А еще ниже по течению, огромные плоты из камалоте то тут, то там распадались на куски, не в силах бороться с водоворотами, сбивались в затонах, где отдавали дань плодородию. Опьяненные сладостной, ночной дремой, камалоте покорно уступали прибрежным течениям: они лениво двигались по Паране, останавливаясь у берегов, чтобы тут же пустить глубокие корни.
Анаконде тоже не удалось побороть страстную негу, охватившую все половодье.
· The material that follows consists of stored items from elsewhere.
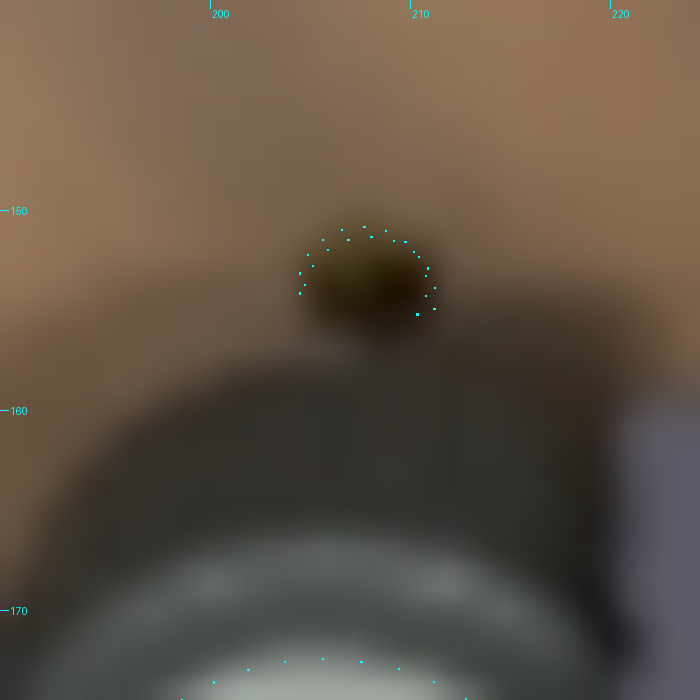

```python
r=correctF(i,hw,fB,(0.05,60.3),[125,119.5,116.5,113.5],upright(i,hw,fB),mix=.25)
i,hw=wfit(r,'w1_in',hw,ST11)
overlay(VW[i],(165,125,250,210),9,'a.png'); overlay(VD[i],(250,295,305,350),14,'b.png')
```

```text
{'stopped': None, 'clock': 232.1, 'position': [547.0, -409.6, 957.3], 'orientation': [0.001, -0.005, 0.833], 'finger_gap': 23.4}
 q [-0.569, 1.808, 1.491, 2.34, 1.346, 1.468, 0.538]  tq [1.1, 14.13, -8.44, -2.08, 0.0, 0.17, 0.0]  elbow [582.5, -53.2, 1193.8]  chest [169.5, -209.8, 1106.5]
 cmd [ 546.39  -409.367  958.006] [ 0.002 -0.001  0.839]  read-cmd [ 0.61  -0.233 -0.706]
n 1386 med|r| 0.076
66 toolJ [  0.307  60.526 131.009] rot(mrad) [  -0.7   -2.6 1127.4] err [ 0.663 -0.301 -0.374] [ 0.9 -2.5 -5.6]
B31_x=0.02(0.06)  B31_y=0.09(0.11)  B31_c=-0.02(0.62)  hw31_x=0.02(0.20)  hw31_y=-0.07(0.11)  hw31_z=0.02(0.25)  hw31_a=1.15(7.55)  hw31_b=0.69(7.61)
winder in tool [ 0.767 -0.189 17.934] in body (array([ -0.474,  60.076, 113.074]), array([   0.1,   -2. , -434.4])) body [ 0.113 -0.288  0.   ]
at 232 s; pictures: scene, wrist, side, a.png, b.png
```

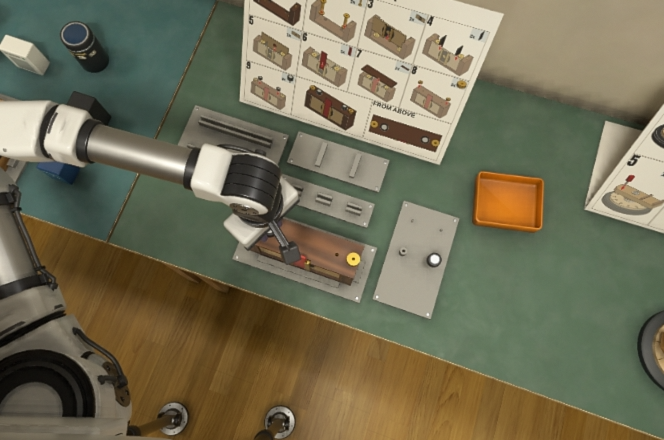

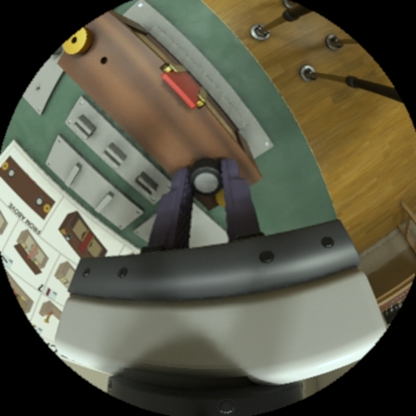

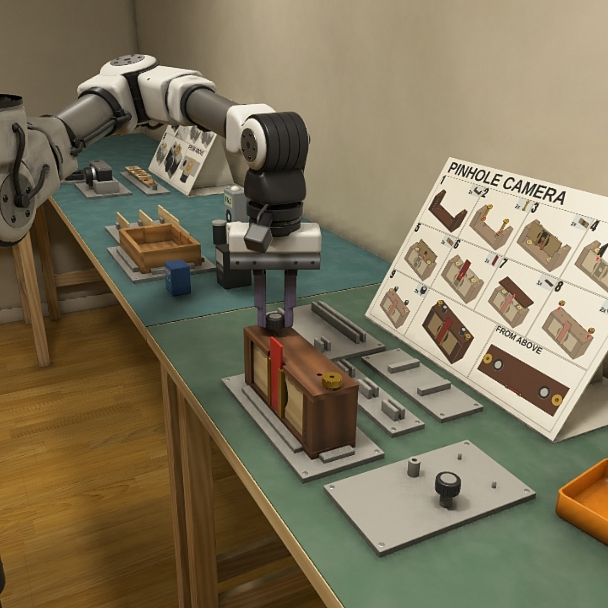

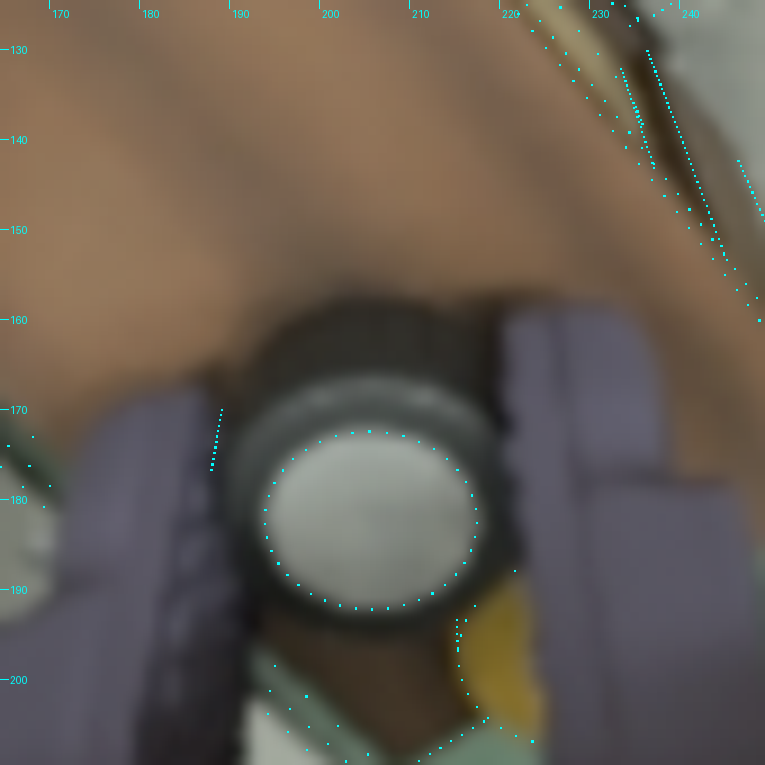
Беспокойно металась она на своем плавучем островке, не находя себе места. Рядом, совсем рядом разлагался мертвец. Анаконда подползала все ближе к нему, вдыхая, точно в глубине леса, прелый душный воздух, и соскальзывала жарким брюхом на воду, как в дни своей далекой весны.
Но вода, уже довольно холодная, отпугивала ее. В тени под навесом лежал мертвый поденщик. Неужели смерть была окончательным бесплодным приговором для этого существа, которое она так ревностно охраняла? И ей от него ничего-ничего не останется? Медленно и торжественно, как перед святыней, свернулась кольцами Анаконда. Рядом с человеком, которого она защищала, как свою собственную жизнь, согретая его последним теплом — запоздалой благодарностью показалось бы оно сельве, — Анаконда начала откладывать яйца.
Половодье было побеждено. Как бы обширны ни были соседние поймы, и какие бы бешеные ни лили ливни, страсть растений сломила силу великого половодья. Еще продолжали плыть отдельные камалоте, но воинственный клич: дорогу, дорогу! — умолк навсегда.
Анаконда больше не мечтала. Она вдруг поверила в катастрофу. Совсем близко почувствовала она безбрежные просторы, куда вольется половодье, и ей больше не удастся перекрыть реку. Согретая теплом человека, она бессознательно продолжала откладывать яйца, вестников своего змеиного рода.
В холодных водных просторах плоты камалоте разобщались, расплываясь по беспредельной глади. Длинные крутые волны беспорядочно укачивали растерзанную сельву, а ее смолкшие обессиленные обитатели, окоченев от холода, все глубже вязли в заливных лугах.
Большие пароходы победоносно дымили вдалеке. Маленькое суденышко, увенчанное плюмажем белого дыма, вышло на разведку, медленно пробираясь среди разбитых камалоте. Почти у самого горизонта вырисовывалась на своем плоту могучая Анаконда. Она привлекла внимание людей.
— Вон там, — раздался голос на пароходике. — Вон, на том плоту! Огромная змея!
— Какое чудовище! — крикнул кто-то. — Посмотрите! Посмотрите! Там ранчо. Наверно, она задушила его хозяина.
— Или сожрала живьем. Эти чудовища способны на все! Давайте отомстим за несчастного.
— Только, ради бога, не приближайтесь! — крикнул один из охотников. — Змея, вероятно, разъярена. Она может напасть на нас, как только заметит. Вы уверены, что можете застрелить ее отсюда?
Под золотистыми лучами восходящего солнца, заливавшими подернутую изумрудной пеленой пойму, Анаконда увидала огромную лодку с плюмажем дыма. Она с безразличием посмотрела на эту невидаль, как вдруг различила на корме парохода крохотное облачко дыма, и ее голова больно ударилась о плот.
Анаконда изумленно выпрямилась. Она почувствовала резкий удар по телу, может — по голове. Анаконда сама не разобрала толком. С ней приключилось что-то неладное. Тело ее сперва онемело, а затем ей показалось, что голова у нее задергалась, точно все вокруг, потемнев, пустилось в пляс. Вдруг перед ней как живая предстала родная сельва, живая, но перевернутая вверх ногами, а на ее фоне словно расплывалось в улыбке ранчо поденщика.
— Как мне хочется спать, — подумала Анаконда, с трудом открывая глаза. Огромные голубоватые яйца змеи выкатились из-под навеса и рассыпались по всему плоту.
— Должно быть, время спать… — пробормотала Анаконда. И, собираясь нежно прилечь рядом со своим потомством, она ткнулась головой в плот и забылась долгим вечным сном.